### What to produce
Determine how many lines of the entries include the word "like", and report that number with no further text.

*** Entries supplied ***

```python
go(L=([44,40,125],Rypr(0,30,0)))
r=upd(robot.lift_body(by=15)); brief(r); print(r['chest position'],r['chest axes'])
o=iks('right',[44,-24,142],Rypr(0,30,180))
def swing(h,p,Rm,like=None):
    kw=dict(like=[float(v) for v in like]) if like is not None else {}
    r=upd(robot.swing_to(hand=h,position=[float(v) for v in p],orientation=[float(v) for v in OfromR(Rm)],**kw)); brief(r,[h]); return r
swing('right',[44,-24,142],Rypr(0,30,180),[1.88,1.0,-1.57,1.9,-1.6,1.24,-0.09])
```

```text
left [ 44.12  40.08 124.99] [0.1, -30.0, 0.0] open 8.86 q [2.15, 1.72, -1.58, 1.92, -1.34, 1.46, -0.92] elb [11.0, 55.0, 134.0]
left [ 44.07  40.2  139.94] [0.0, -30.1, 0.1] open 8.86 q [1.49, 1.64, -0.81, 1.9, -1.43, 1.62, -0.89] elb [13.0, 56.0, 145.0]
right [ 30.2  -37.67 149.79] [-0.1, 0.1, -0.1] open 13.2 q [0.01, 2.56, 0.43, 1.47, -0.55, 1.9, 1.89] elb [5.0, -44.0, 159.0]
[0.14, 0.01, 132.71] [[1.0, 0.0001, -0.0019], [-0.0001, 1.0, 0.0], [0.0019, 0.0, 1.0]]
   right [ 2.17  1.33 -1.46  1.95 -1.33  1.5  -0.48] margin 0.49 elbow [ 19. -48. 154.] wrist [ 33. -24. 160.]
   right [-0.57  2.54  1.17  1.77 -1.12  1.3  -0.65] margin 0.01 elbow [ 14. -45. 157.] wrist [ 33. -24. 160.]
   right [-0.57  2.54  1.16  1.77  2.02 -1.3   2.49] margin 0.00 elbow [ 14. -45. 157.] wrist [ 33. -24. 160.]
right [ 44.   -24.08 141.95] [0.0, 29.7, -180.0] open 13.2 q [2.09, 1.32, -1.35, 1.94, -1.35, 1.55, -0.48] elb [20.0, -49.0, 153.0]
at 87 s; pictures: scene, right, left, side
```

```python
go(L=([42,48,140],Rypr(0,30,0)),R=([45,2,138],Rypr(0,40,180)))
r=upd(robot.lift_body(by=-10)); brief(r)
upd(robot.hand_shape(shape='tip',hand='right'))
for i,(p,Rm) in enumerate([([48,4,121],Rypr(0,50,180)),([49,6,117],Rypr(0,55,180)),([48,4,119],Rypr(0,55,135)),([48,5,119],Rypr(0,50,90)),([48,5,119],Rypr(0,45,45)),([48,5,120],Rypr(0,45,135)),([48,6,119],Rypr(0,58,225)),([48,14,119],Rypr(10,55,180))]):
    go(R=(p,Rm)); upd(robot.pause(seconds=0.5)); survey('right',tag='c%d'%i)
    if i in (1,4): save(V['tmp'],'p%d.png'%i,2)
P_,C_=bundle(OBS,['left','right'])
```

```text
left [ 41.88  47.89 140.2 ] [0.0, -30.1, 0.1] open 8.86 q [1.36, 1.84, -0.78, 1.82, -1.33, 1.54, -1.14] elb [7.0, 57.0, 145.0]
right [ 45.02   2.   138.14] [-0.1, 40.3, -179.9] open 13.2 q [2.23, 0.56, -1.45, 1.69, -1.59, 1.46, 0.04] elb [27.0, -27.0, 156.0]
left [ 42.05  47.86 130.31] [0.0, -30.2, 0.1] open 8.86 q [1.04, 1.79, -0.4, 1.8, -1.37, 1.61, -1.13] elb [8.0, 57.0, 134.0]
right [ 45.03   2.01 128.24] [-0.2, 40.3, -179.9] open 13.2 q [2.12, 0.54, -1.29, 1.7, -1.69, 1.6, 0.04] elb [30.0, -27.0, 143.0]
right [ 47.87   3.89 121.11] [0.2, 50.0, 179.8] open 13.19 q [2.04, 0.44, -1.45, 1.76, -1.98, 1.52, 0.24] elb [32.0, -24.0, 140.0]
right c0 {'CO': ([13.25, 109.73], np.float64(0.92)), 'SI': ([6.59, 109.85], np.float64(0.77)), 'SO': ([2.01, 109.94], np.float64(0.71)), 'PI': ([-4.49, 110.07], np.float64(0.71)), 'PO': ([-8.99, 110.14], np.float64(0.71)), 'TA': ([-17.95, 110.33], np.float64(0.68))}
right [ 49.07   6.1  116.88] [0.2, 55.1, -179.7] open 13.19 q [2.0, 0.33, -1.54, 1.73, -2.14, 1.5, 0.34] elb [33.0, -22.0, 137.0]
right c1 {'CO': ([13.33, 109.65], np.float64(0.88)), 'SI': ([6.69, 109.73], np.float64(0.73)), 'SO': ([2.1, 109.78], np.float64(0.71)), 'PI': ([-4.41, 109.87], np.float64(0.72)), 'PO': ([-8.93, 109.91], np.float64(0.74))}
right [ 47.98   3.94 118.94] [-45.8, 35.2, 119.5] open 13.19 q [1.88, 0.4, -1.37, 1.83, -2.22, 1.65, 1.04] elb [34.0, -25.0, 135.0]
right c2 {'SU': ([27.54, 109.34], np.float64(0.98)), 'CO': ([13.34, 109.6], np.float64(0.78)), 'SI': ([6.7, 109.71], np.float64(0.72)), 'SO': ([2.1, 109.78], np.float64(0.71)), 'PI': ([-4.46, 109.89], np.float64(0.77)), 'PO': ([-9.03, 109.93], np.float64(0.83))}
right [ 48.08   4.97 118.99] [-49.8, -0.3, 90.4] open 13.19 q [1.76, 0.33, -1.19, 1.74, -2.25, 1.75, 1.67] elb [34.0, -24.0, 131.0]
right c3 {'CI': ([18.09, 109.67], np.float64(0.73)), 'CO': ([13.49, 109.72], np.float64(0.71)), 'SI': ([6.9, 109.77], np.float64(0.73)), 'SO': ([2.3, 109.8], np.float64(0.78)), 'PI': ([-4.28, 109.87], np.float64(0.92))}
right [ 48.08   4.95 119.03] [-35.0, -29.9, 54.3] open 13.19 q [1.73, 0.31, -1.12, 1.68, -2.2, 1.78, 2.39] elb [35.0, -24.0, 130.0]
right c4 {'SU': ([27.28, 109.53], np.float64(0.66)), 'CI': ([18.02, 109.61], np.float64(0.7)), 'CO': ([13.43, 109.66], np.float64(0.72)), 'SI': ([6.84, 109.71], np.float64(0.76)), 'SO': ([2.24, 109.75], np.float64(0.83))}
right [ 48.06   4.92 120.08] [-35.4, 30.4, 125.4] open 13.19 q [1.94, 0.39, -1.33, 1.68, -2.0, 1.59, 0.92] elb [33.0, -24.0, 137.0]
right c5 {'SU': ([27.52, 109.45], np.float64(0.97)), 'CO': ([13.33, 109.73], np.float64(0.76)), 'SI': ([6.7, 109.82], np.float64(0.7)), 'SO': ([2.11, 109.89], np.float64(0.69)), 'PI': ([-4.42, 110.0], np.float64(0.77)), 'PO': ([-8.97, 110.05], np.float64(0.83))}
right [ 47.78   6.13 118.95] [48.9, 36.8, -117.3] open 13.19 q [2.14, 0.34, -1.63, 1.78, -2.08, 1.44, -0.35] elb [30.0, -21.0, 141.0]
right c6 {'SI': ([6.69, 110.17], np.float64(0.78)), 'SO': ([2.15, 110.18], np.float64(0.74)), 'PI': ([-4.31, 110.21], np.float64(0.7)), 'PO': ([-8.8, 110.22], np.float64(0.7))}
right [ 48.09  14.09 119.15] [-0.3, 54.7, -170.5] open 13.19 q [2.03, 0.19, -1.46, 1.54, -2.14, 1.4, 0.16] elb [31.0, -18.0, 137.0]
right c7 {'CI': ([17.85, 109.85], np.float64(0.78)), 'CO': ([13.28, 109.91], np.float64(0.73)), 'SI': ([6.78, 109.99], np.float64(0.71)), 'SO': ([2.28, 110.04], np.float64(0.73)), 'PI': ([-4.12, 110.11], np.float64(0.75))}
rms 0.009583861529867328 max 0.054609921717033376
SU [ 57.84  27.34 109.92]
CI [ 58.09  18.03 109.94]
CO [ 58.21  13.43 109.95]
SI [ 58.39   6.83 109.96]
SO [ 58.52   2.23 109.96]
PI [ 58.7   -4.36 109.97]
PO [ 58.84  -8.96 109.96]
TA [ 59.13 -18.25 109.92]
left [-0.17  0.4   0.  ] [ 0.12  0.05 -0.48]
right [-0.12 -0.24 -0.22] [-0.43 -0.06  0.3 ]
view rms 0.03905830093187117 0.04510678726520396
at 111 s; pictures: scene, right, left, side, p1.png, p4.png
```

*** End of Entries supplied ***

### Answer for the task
2